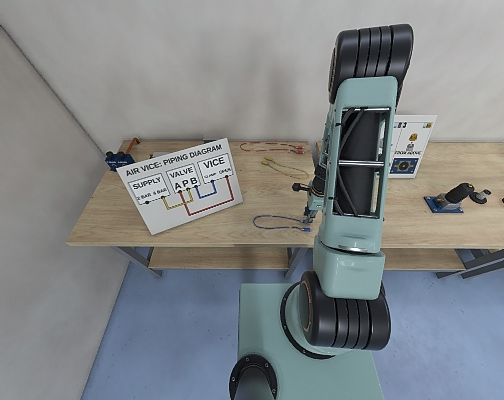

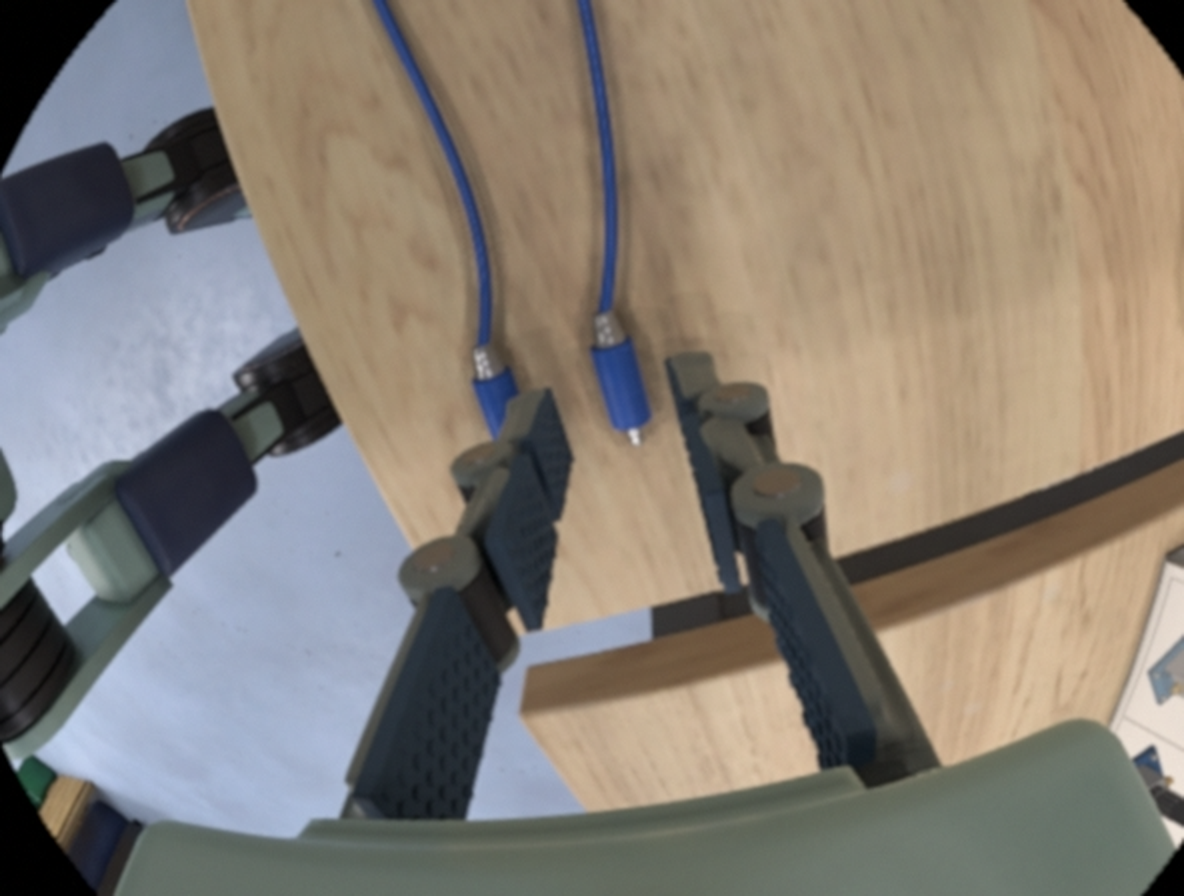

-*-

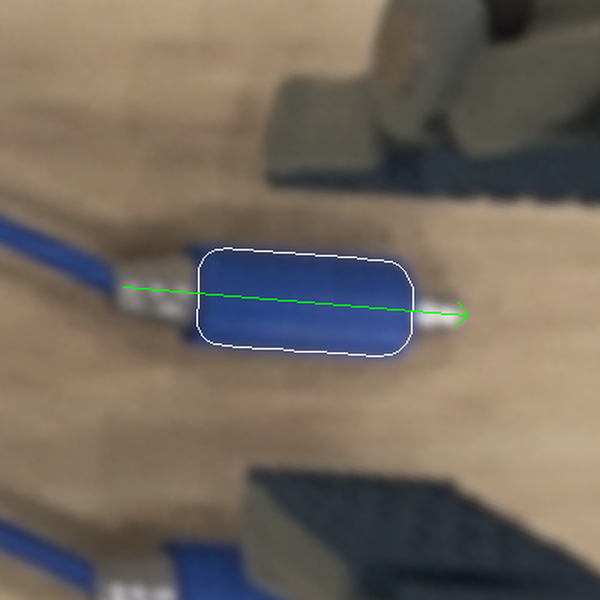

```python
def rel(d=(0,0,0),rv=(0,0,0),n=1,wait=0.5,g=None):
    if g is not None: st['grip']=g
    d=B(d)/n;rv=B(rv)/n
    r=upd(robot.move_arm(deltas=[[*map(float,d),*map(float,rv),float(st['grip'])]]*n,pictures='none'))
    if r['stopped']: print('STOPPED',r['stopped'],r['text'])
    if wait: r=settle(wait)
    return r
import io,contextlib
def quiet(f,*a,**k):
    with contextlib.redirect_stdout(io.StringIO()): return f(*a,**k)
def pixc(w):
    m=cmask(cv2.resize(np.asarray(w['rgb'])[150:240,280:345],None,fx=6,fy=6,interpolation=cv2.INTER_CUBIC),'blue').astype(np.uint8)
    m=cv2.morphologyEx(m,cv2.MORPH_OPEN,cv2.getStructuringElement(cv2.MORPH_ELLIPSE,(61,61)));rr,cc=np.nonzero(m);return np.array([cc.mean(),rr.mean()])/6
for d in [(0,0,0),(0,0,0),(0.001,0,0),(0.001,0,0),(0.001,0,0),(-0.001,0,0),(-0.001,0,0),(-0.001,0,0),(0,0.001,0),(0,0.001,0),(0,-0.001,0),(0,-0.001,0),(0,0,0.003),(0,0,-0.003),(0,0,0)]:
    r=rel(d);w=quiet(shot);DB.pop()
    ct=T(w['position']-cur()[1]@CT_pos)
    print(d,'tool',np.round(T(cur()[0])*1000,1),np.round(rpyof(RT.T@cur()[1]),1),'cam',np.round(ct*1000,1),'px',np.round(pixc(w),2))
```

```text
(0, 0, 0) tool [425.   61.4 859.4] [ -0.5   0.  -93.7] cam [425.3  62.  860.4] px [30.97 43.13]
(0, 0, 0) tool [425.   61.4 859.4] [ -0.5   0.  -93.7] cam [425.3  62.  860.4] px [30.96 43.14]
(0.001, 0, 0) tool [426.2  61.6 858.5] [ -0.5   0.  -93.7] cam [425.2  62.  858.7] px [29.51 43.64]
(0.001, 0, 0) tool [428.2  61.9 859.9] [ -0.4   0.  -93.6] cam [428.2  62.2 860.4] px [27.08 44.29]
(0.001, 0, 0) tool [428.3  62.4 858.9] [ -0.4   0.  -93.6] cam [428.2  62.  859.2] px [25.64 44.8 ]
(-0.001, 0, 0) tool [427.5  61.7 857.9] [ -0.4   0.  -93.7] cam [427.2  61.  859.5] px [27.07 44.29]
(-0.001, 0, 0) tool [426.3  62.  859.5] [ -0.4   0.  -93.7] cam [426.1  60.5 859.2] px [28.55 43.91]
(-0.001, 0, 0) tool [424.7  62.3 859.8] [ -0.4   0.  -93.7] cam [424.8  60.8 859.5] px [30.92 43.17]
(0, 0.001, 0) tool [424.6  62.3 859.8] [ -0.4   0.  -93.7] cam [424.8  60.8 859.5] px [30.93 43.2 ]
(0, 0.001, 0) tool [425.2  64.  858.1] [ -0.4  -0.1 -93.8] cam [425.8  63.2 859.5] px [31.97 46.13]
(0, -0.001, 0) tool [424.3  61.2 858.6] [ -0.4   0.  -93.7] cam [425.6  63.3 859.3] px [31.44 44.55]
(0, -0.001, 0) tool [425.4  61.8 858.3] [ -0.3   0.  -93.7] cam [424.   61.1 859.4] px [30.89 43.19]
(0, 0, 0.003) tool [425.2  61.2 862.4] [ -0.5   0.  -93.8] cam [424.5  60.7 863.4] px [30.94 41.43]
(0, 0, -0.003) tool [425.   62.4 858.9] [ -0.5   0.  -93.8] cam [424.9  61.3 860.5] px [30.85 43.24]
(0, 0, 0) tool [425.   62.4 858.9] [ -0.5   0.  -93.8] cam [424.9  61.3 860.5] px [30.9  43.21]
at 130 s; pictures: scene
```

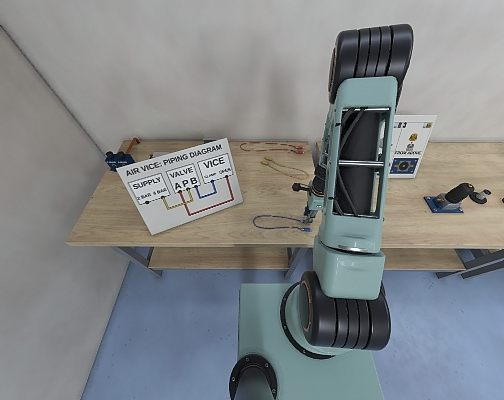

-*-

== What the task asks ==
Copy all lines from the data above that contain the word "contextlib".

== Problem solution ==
import io,contextlib
    with contextlib.redirect_stdout(io.StringIO()): return f(*a,**k)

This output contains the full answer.